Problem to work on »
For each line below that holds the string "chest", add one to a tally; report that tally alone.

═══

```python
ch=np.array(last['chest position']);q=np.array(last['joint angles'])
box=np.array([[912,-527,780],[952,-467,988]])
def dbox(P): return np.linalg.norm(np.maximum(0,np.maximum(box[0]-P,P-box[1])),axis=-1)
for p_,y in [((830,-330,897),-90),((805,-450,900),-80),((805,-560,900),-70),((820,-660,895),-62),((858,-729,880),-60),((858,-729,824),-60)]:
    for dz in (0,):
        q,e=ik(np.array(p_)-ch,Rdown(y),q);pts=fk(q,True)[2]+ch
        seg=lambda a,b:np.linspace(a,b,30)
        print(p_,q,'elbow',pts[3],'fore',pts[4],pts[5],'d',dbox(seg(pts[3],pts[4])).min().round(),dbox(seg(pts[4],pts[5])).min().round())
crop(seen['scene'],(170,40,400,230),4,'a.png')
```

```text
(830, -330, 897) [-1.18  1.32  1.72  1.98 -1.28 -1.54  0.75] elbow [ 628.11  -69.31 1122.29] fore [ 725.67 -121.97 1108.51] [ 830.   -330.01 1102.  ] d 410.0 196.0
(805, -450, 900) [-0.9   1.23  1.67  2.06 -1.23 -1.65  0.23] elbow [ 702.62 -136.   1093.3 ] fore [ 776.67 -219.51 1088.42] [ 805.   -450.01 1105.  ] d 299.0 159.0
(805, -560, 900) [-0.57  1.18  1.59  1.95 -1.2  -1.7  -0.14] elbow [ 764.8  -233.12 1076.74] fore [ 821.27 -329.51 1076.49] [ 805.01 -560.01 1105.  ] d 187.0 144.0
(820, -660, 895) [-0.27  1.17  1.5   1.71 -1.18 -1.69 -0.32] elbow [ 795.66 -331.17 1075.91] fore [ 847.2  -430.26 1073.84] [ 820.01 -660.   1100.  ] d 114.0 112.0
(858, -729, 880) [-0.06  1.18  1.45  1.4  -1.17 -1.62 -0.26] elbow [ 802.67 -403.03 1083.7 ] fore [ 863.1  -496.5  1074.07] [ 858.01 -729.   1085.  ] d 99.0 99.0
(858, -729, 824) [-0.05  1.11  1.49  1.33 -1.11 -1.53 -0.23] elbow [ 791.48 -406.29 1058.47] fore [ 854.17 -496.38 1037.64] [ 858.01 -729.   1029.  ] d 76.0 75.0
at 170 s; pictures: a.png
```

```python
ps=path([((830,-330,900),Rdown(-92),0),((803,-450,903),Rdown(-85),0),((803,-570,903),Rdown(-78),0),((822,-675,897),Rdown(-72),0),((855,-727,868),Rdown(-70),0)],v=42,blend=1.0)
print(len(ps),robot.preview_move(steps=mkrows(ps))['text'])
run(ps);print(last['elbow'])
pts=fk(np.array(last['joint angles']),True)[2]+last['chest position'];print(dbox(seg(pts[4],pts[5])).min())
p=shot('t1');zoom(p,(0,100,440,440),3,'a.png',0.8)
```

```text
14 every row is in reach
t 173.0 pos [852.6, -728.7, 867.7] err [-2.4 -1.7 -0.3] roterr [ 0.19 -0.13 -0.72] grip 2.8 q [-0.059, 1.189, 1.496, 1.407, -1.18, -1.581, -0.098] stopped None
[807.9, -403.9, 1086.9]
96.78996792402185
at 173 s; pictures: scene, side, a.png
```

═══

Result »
2